Over the years, countless people have tried to solve the city’s traffic woes—most notably Robert Moses, the most car-friendly politician in New York’s history—but none have succeeded, in part because they’ve been going about it the wrong way.

We keep asking: “How can we make the city more accessible to all of its 8.5 million inhabitants?” Yet the automobile is privileged by default, even as the city takes small steps to address other transit woes.

If we really want to make change, we need to start with Manhattan, where a mere 22 percent of residents own cars. And instead of small steps we need to take one big leap: ban cars.


Today, there are about 6,000 miles of street in the New York, but the story of traffic begins on a much smaller scale in lower Manhattan in the 1600s, on a three-block byway called Stone Street, then one of the most important streets in the city.

Those who are familiar with Stone Street today mostly know the European-style pedestrian thoroughfare that stretches from Coenties Slip to Hanover Square.
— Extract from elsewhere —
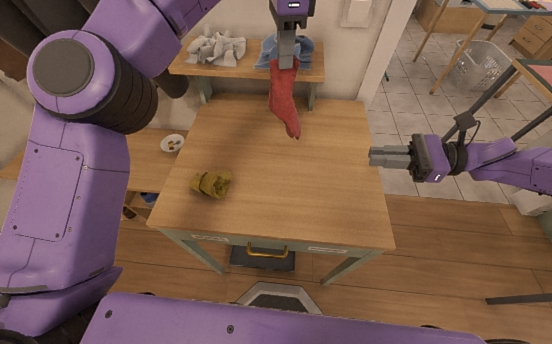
The block is lined with restaurants and bars; on sunny days, the outdoor tables in the street are jam-packed. However, what secured Stone Street’s place in history was not this picturesque block, but the relatively unremarkable stretch that runs from Broad to Whitehall streets. In the 17th century, this block was variously known as Straat van de Graft (“street of the canal”—nearby Broad Street was then an open waterway) or Brouwer’s Street (“brewer’s street”). On March 15, 1655, its residents and business owners successfully petitioned to have the thoroughfare paved.

The petition reads:

To the Worshipful Burgomasters and Schepens of the City Amsterdam in New Netherland….

We find by daily experience that said street is becoming more and more unfit for public use, so that we should be well inclined both for our own accommodation and the public good, ornament and welfare of this city, to pave the said street with round stone on the first favorable opportunity….

[W]e pledge ourselves to furnish the stone, the raising and lowering necessary thereto, each to the extent of his house and lot, and further to follow the general rule relative to paving and expenses, with the request that the unwilling be constrained to the same, so that if the work be begun, it may be completed.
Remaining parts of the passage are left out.